Nexen Inc. v. Gulf Interstate Engineering

Citation224 S.W.3d 412
Decision Date30 November 2006
Docket NumberNo. 01-04-01223-CV.,01-04-01223-CV.
PartiesNEXEN INC., Nexen Petroleum Operations Yemen Limited, and Canadian Nexen Petroleum Yemen, Appellants, v. GULF INTERSTATE ENGINEERING CO., Appellee.
CourtCourt of Appeals of Texas

David R. Noteware, Scott P. Stolley, Thompson & Knight, LLP, Dallas, for Appellant.

George T. Jackson, Burck, Lapidus & Lanza, P.C., Houston, for Appellee.

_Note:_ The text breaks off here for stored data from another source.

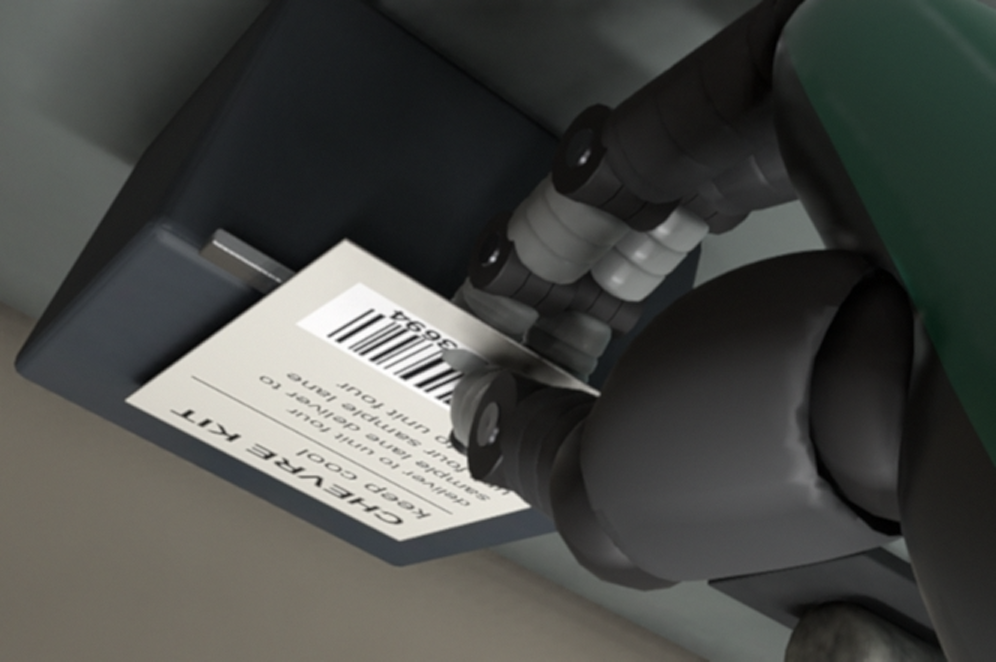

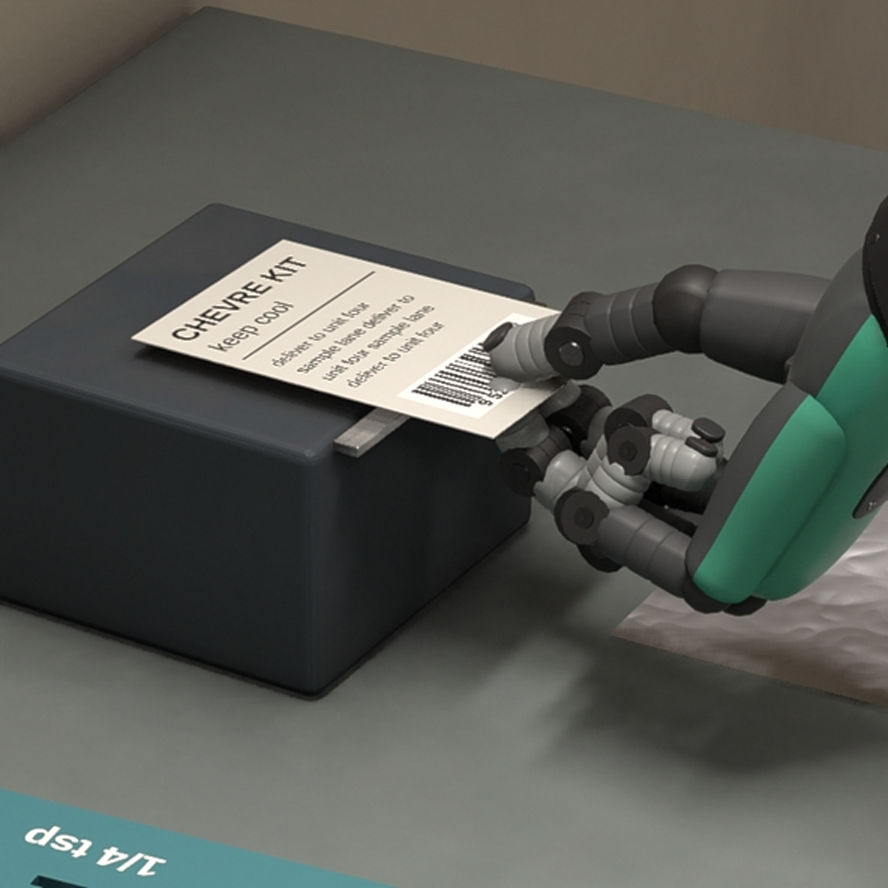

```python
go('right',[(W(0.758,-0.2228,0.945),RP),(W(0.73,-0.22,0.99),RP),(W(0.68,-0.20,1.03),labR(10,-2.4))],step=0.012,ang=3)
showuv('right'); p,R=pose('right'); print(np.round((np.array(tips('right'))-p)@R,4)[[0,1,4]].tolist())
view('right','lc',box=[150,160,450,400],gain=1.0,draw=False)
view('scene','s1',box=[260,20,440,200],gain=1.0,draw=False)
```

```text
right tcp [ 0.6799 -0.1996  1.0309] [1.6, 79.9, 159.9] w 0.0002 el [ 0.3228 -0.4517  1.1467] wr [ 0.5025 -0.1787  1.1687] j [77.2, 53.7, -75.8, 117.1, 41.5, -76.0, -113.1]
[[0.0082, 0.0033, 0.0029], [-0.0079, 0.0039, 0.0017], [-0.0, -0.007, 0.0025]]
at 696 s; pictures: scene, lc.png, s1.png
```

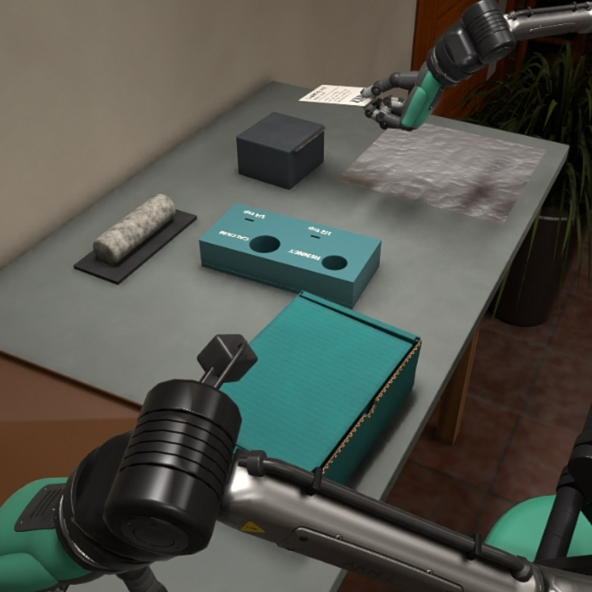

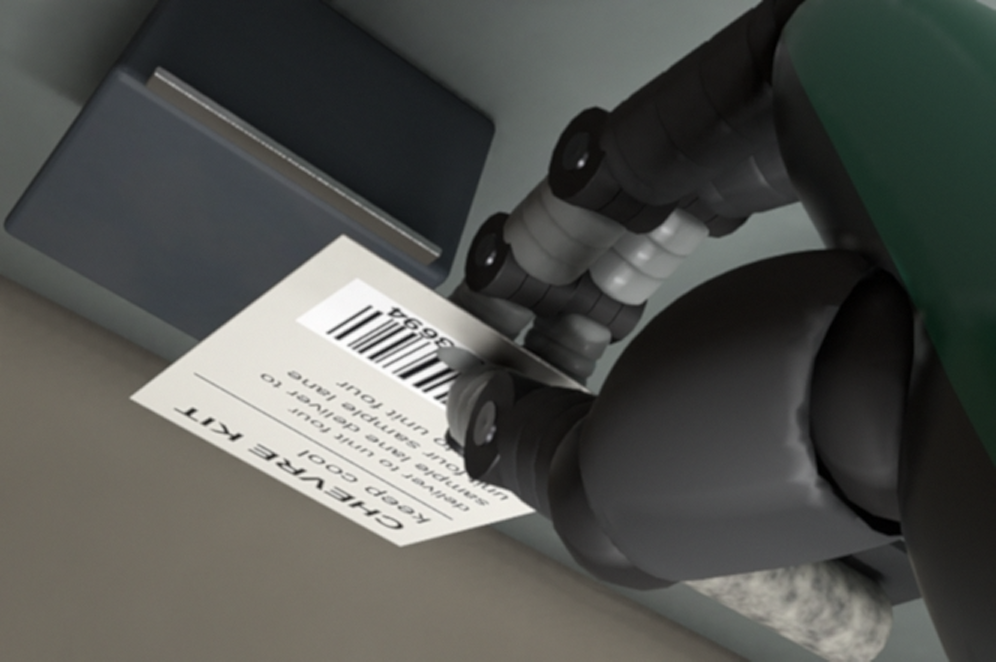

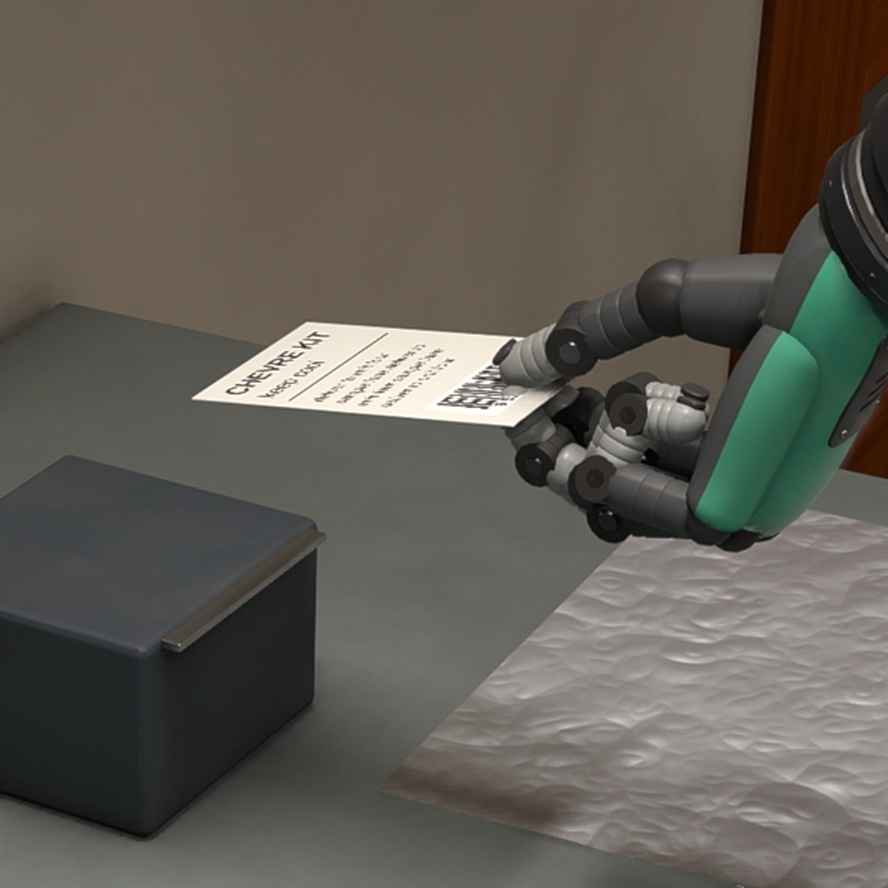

Panel consists of Justices TAFT, KEYES, and HANKS.

OPINION

TIM TAFT, Justice.

Appellants, Nexen Inc., Nexen Petroleum Operations Yemen Limited, and Canadian Nexen Petroleum Yemen (collectively, "the Nexen parties"), appeal from a take-nothing summary judgment rendered on their claims against appellee, Gulf Interstate Engineering Co. ("GIE"), for engineering work that GIE had done in Yemen on a pipeline for the Nexen parties' corporate predecessor. We determine whether (1) the statute of repose of Texas or Alberta, Canada applied and (2) GIE conclusively proved its affirmative defense that the applicable statute of repose barred the Nexen parties' claims again it. We affirm the judgment.

Background

In 1991, as alleged by the Nexen parties, CanadianOxy Offshore International Ltd. ("COIL") entered into a contract ("the contract") with GIE, a company headquartered in Texas, for GIE to provide engineering services for COIL's proposed oil processing and development facility in the Masila Block area of Yemen ("the Masila Project"). Under the contract, GIE provided engineering services for what was designated "Phase 1" of the Masila Project, which included preparation of a design-basis manual, a project-execution plan, and a detailed estimate of total installation costs for the facilities for the Masila Project. The Masila Project had nine principal components: a gathering system, a pump station, a central production facility, a pipeline, an export terminal, data and communications systems, offshore facilities, infrastructure, and power generation and distribution.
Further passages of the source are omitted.